Senchuk thinks of his version of Lowrey Pinot as Pommard (Burgundy) meets Central Otago (New Zealand). “It’s as if Pommard and Otego had a baby,” he says.
He says he wants core fruit intensity, but also finesses: “I need lightness.”
The 2010 Lowrey was picked Sept. 11 compared to Oct. 26 for the 2009 vintage.
The nose shows pretty and floral notes with bright cherry, raspberry, cranberry, violets, cassis but also the meatiness of the vineyard and the funk and earth that defines Five Rows. It is fresh and finessed on the palate with red fruits playing nice with bramble, loam and oak-tinged spices that travel along a silky beam of acidity. It is coming together nicely already but will become more harmonious with some time in the cellar. Very fine Pinot.
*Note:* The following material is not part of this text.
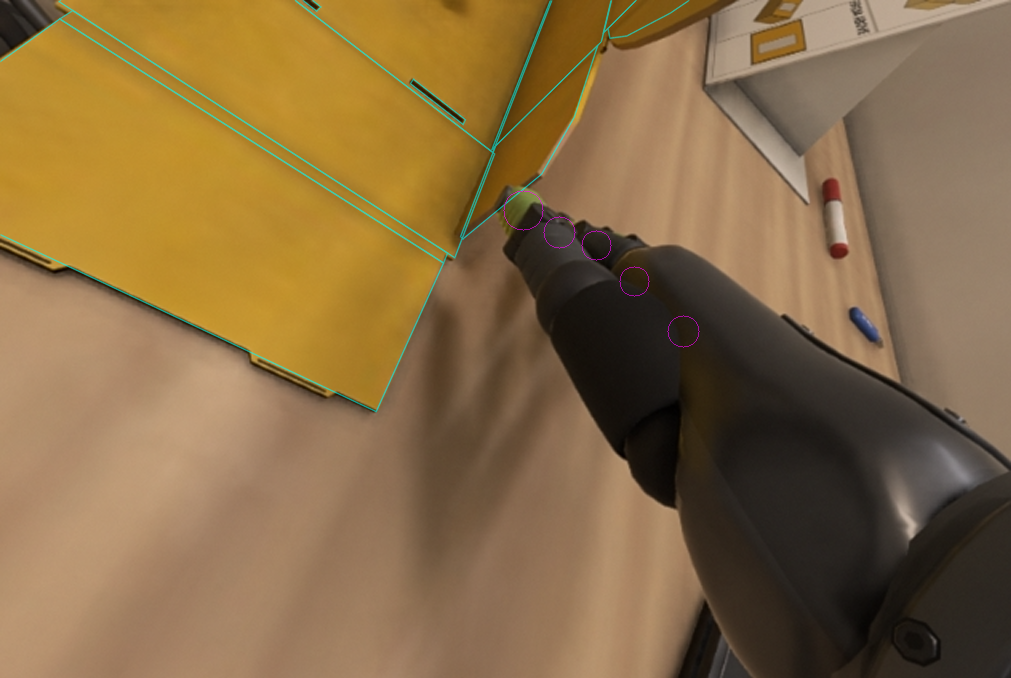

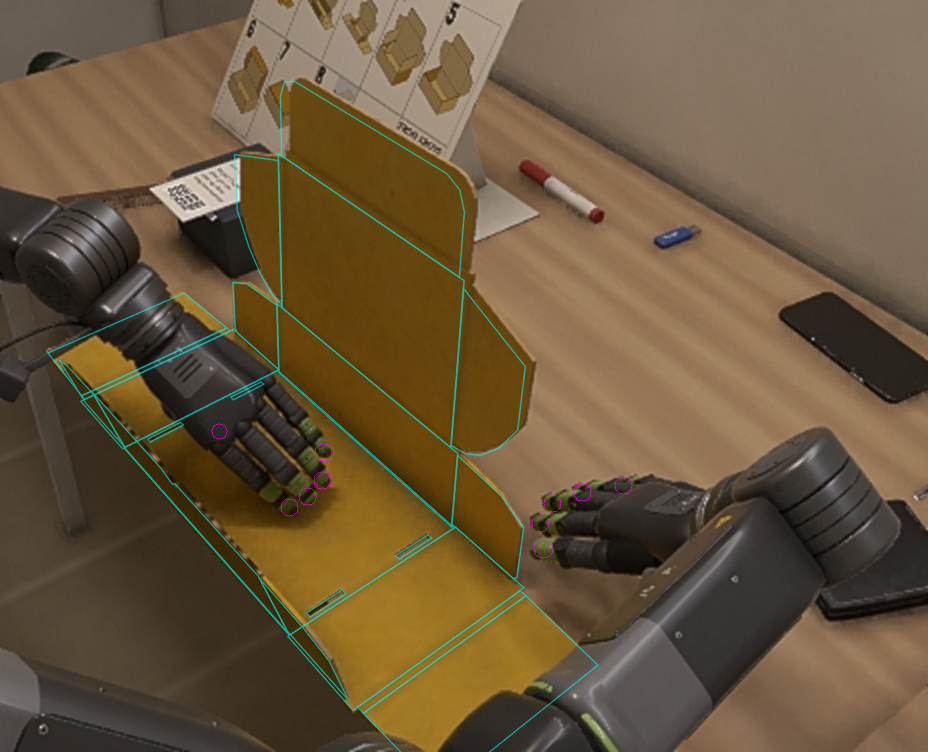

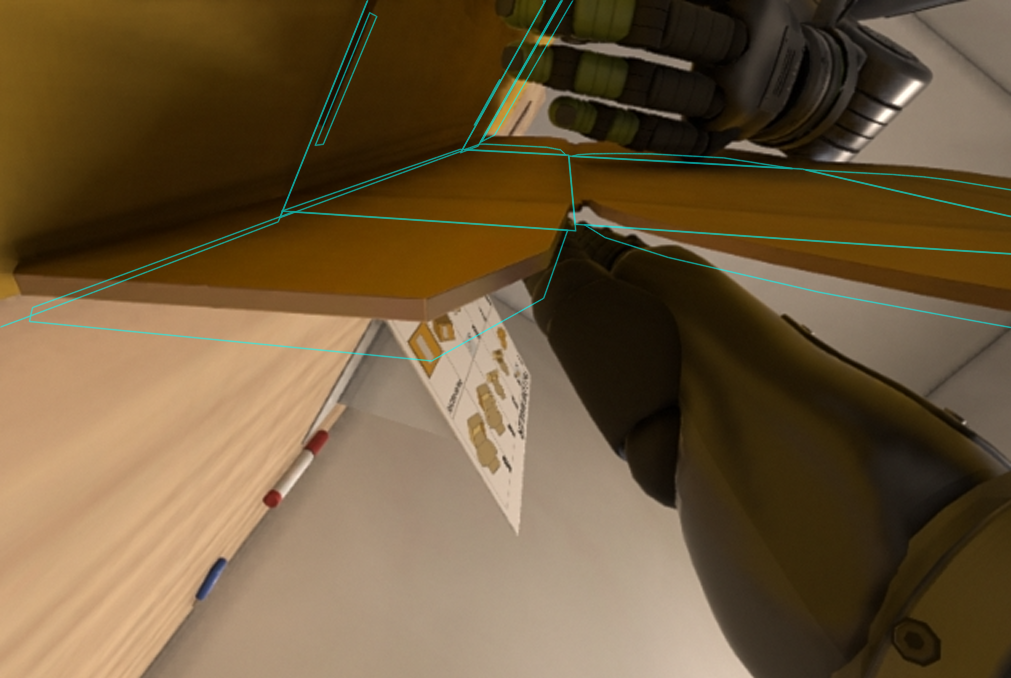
For comparison, here are the current reviews for both Bachelder and Five Rows Craft Wine Pinot from the Lowrey Vineyard.
Bachelder Lowrey Vineyard Pinot Noir 2011 Niagara ($45, 92 points) — Bachelder sourced the fruit for his first Niagara Pinot from the Lowrey vineyard’s original five rows in St. Davids. This is a pretty Pinot with violets, black cherry, cassis and earthy-spicy notes on the nose. It’s ripe yet silky on the palate with gorgeous cherry-raspberry fruit that’s persistent through a lengthy finish. Such finesse and verve and balanced already.
Five Rows Craft Wine Pinot Noir 2010 ($50, 92 points) — Lowrey takes two of the five rows of the old vines, planted in 1984, and blends in about two-thirds of Pinot from the rest of the vineyard to produce a paltry 143 cases of this wonderful wine. The nose shows loam, black cherry, field raspberry, violets, cassis and savoury spices. The beauty of this wine really emerges on the palate with darker fruits, smoke, mushrooms, dried savoury spices, licorice and layers of complexity that is all held together by a firm bed of tannins and oak. Lay it down for a few years for optimum pleasure.